Un chef qui siège au firmament de
la gastronomie française avec ses trois étoiles Michelin comme reconnaissance suprême
de son talent adopte rarement des positions extrémistes en matière culinaire. Certes,
des toques célèbres et incontestées ont osé, en leur temps, défendre des thèses
jugées parfois excessives, de Paul Bocuse à Michel Guérard, en passant par Alain
Senderens et bien d'autres. Néanmoins, il fallait toute l'audace d'Alain Passard pour
annoncer haut et fort son parti pris pour une cuisine exclusivement végétarienne. Il ne
nous appartient pas, bien évidemment, de juger du bien-fondé de cette annonce dont la
paternité revient entièrement au talentueux maître de l'Arpège.

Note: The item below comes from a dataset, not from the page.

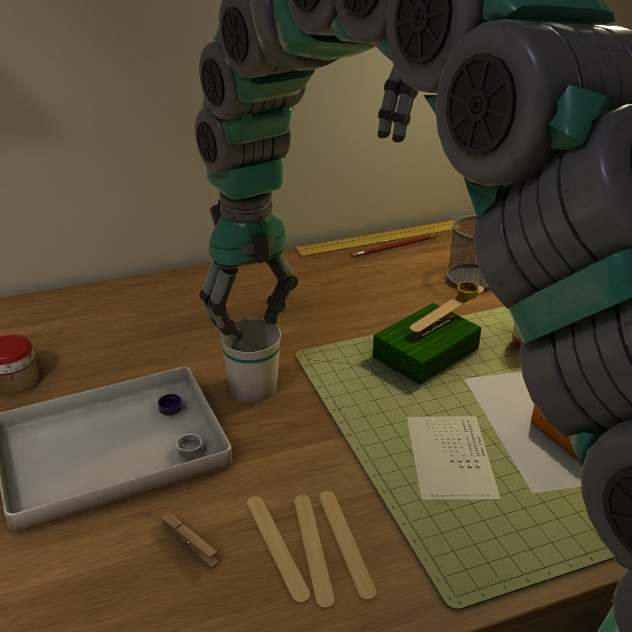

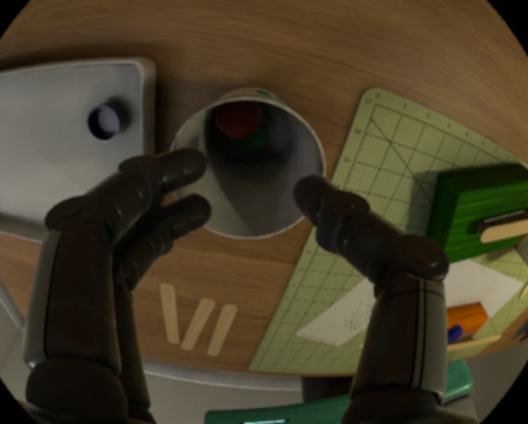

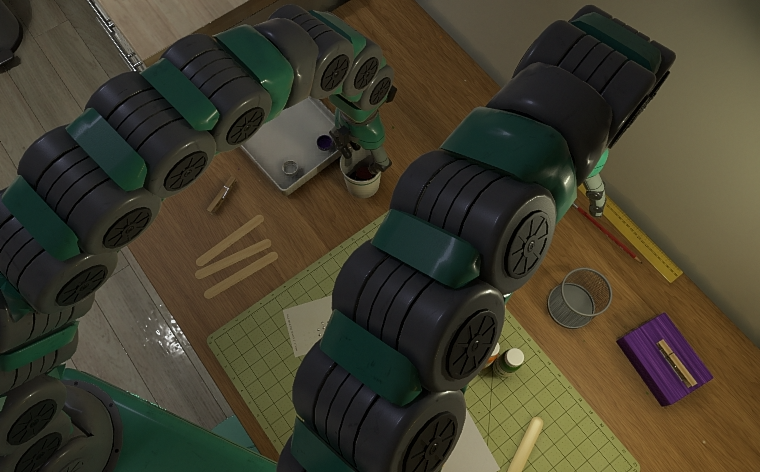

Goût de la provocation, diront les tenants d'un confortable immobilisme. Imprudence
suicidaire, affirmeront les thuriféraires des 'produits nobles' à base quasi exclusive
de viandes et de poissons. Précisément, c'est bien le combat qu'entend mener Alain
Passard, davantage que de bénéficier de retombées médiatiques dont il n'a pas vraiment
besoin pour remplir son restaurant. Certes, ses déclarations ont suscité l'intérêt des
médias, et passer au JT de 20 heures entre deux apparitions de Claire Chazal ne peut
qu'attirer l'attention du plus grand nombre et accessoirement une admiration teintée
d'envie chez nombre de confrères. Mais la nature humaine est ainsi faite...

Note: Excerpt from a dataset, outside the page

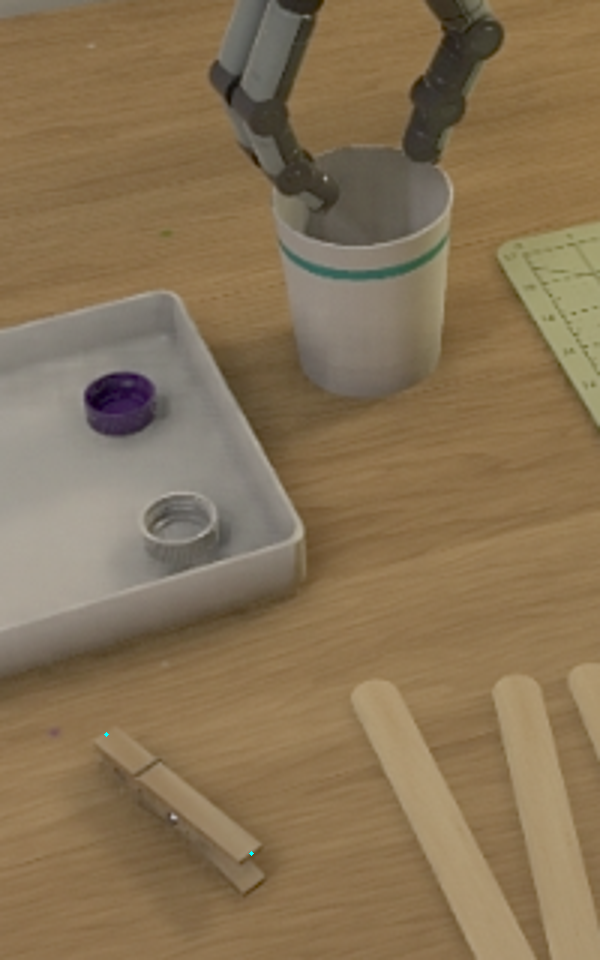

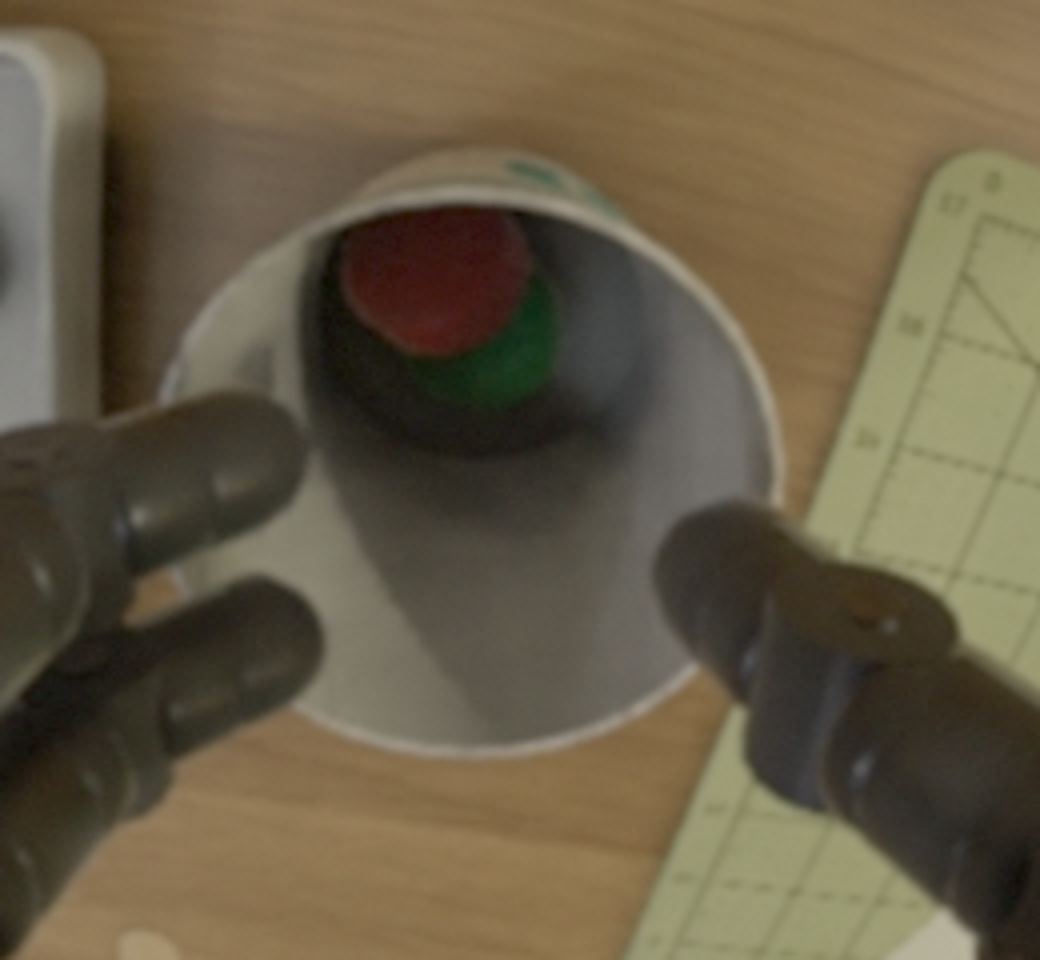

Pour en revenir aux projets légumiers d'Alain Passard, ils ne peuvent que recueillir
l'approbation de tous les opposants (et qui ne l'est pas au paradis de l'art culinaire ?)

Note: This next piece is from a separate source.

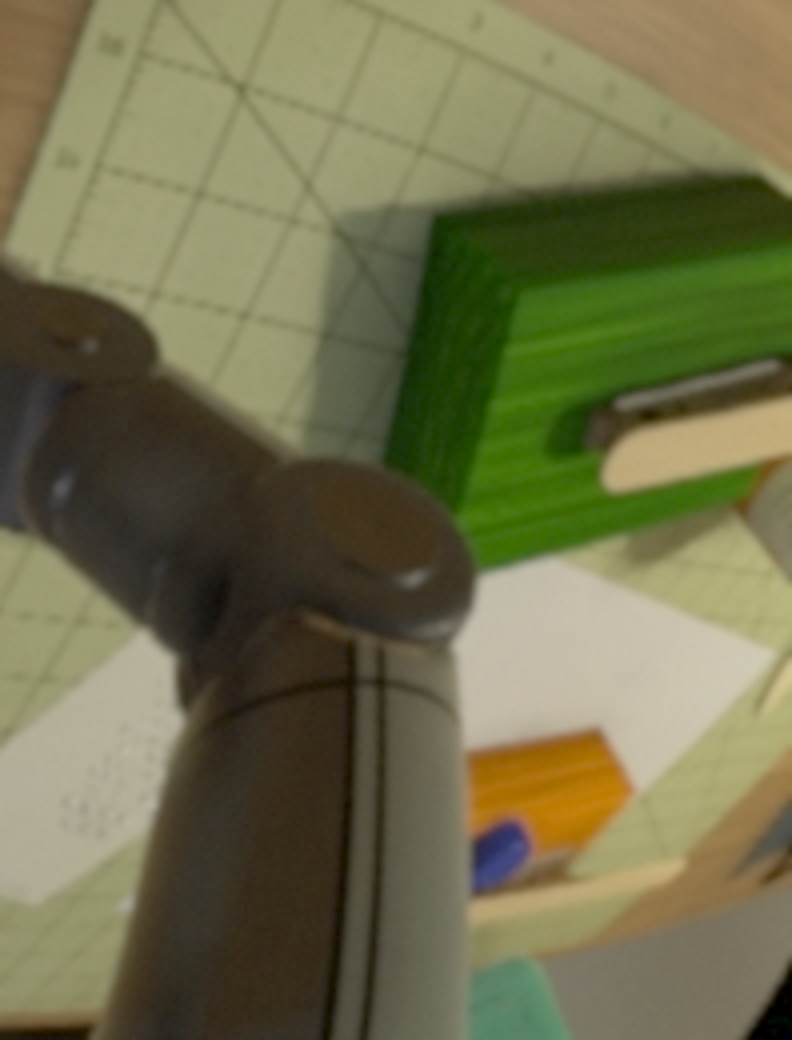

à cette 'malbouffe' dont on s'aperçoit aujourd'hui qu'elle concerne l'ensemble de la
chaîne alimentaire jusqu'aux niveaux les plus élevés. C'est sans doute la leçon à
retenir pour l'ensemble de la profession de restaurateurs du message que nous envoie le
chef de la rue de Varenne : à toute forme de restauration, il appartient à chacun
d'offrir à sa clientèle une qualité sanitaire et gustative irréprochable si l'on veut
préserver l'avenir de son entreprise. L'affaire de la vache folle a provoqué un
véritable traumatisme dans une opinion publique qui a déjà encaissé le maïs
transgénique, l'abominable saumon aquacole, le poulet en batterie et la baguette
congelée. Trop c'est trop, dit Alain Passard, et il faut l'en remercier.
A quand l'ordre de la noblesse potagère ?
L'H.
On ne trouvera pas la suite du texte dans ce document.